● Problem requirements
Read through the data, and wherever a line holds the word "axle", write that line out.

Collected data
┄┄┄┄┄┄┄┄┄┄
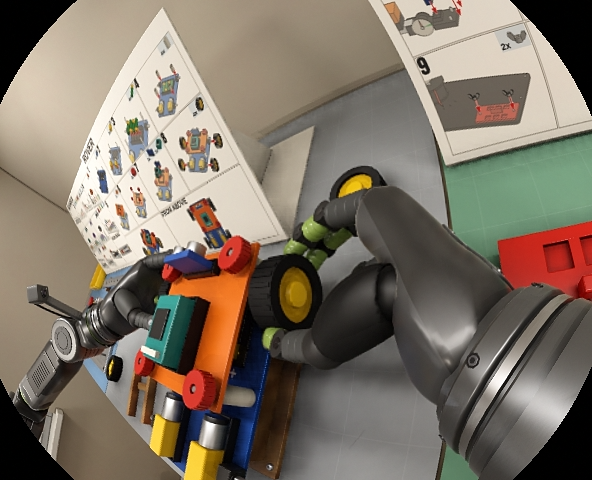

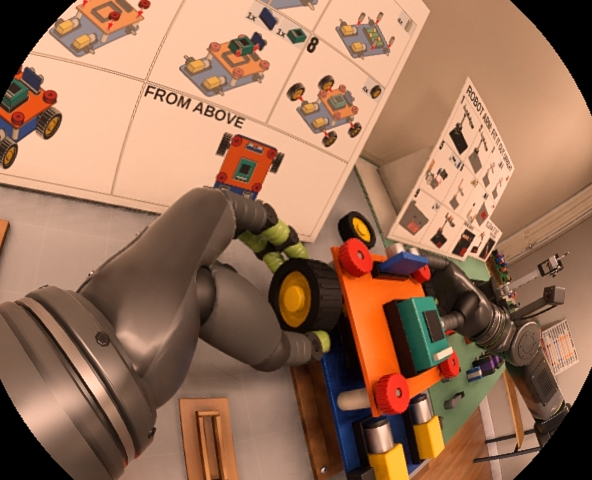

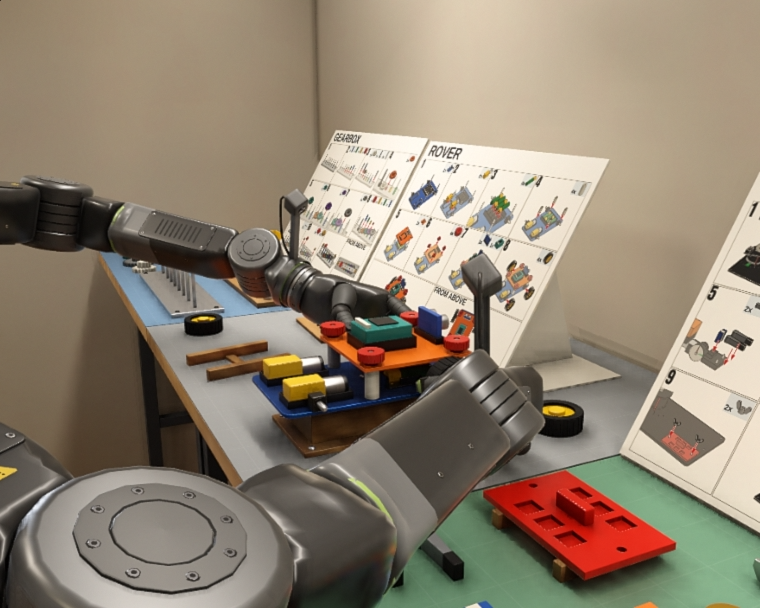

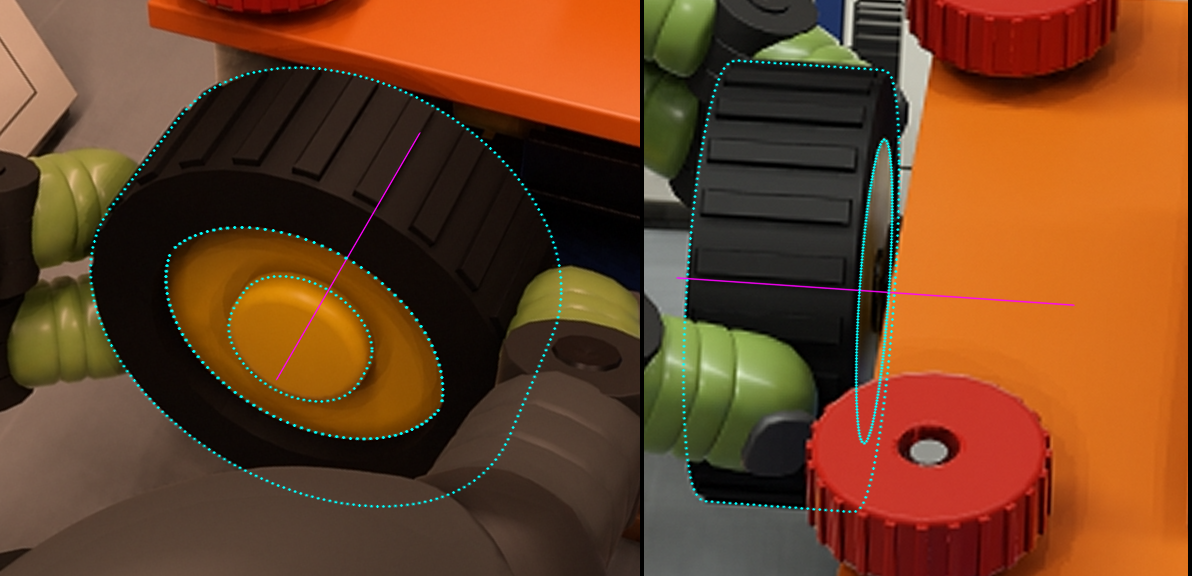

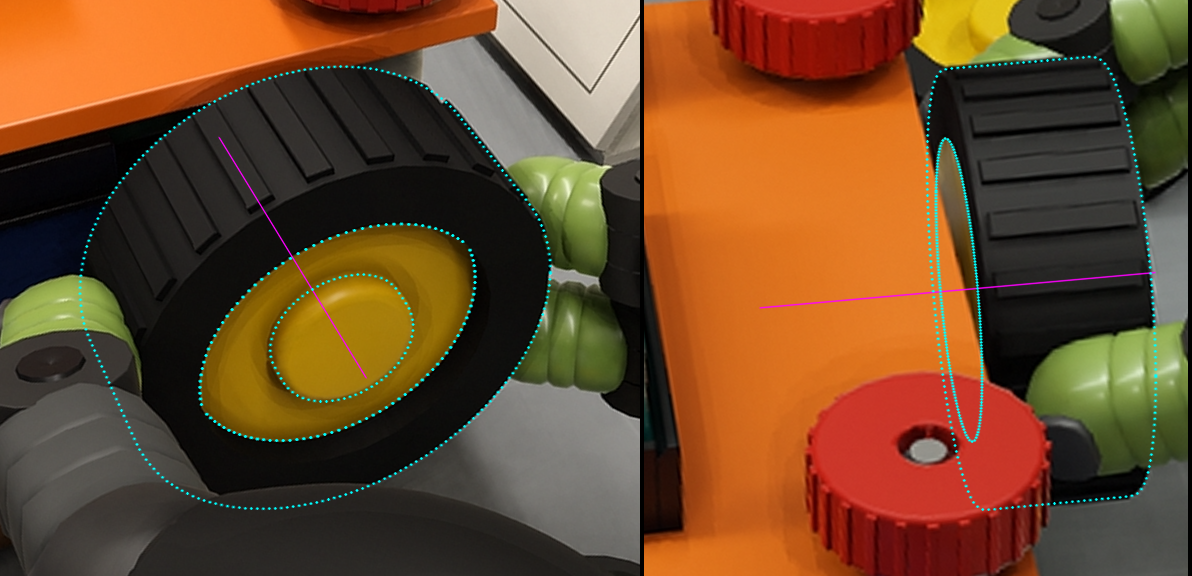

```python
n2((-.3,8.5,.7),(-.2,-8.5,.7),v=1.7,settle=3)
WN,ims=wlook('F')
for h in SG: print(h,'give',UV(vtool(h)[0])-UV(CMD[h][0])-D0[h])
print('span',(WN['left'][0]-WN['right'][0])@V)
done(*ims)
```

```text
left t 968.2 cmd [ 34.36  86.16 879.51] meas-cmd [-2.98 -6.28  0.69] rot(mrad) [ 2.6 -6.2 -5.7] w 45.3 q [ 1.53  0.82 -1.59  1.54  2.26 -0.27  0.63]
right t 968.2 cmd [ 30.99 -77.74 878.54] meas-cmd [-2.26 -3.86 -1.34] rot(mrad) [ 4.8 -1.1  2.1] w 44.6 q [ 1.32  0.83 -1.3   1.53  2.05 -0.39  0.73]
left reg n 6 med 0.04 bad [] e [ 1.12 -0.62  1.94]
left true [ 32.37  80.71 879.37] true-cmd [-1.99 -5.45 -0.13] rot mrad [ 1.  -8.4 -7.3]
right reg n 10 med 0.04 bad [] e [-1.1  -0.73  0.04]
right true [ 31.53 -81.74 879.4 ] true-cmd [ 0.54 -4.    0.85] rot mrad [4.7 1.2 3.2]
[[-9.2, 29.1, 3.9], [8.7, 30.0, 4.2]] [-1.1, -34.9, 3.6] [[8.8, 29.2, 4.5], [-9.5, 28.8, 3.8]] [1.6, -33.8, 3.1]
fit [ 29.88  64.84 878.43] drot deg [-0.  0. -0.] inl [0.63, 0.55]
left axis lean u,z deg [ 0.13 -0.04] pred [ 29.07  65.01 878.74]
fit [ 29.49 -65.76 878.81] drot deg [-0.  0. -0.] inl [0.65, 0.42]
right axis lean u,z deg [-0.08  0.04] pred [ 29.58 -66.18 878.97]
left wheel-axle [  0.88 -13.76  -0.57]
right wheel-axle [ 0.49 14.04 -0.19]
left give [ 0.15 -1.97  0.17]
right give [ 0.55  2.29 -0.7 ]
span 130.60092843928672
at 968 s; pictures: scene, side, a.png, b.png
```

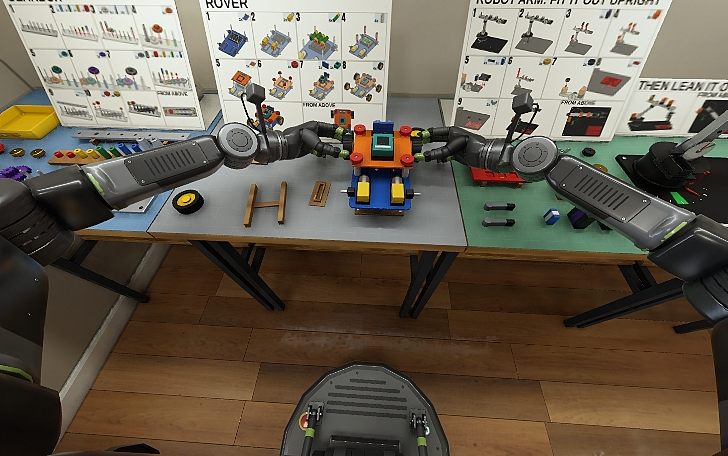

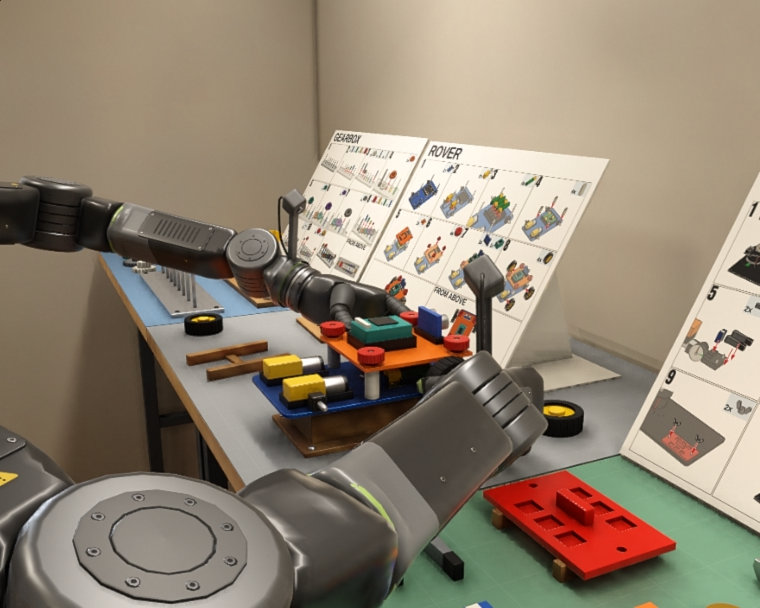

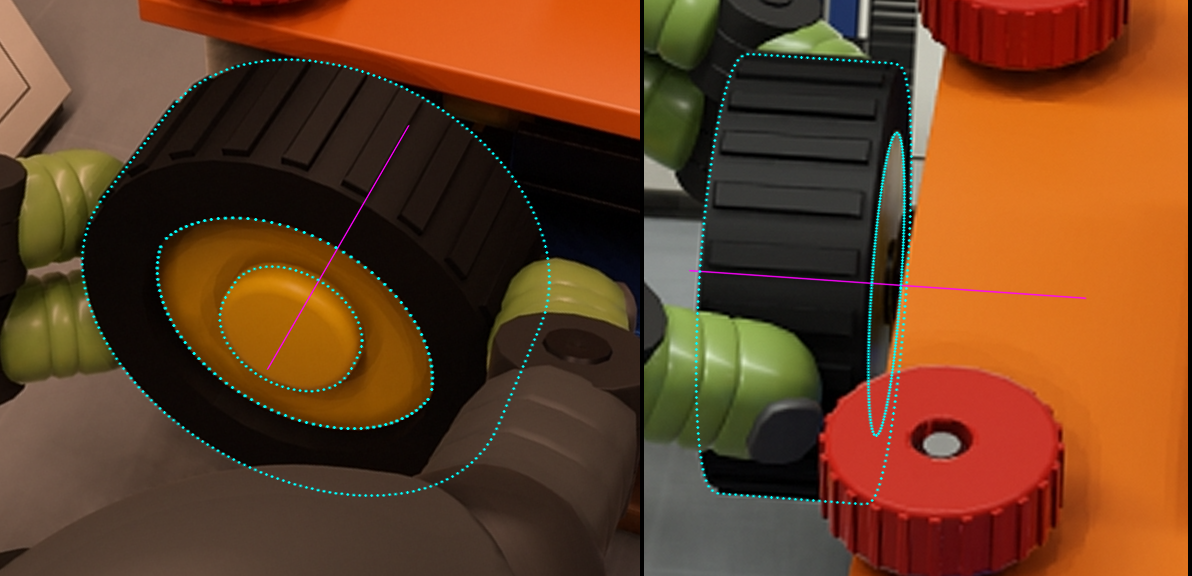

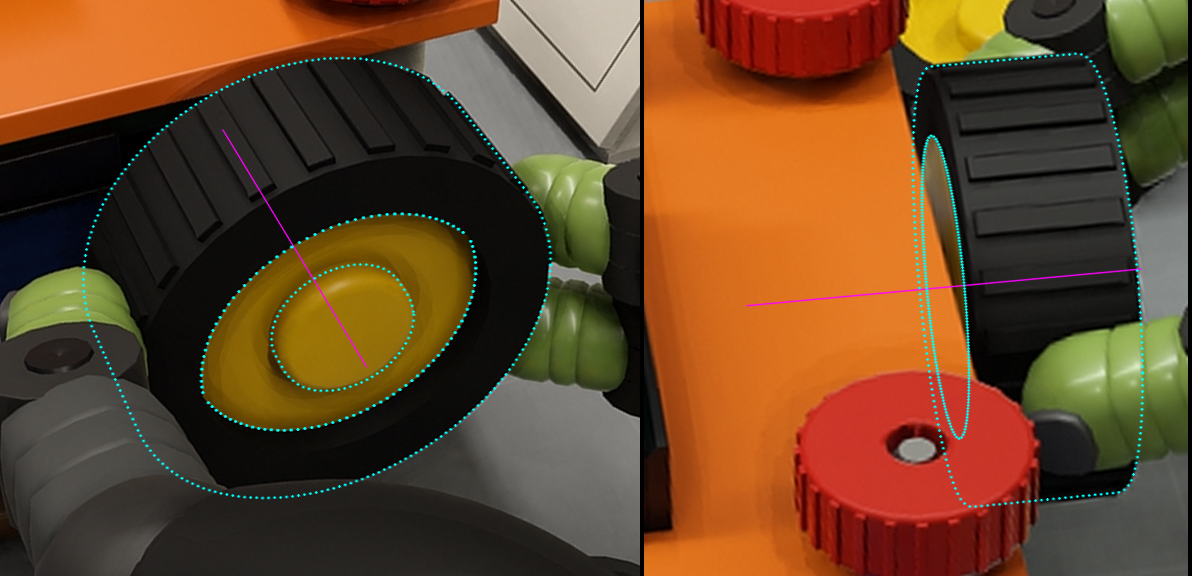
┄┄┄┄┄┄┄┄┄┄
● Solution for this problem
left wheel-axle [  0.88 -13.76  -0.57]
right wheel-axle [ 0.49 14.04 -0.19]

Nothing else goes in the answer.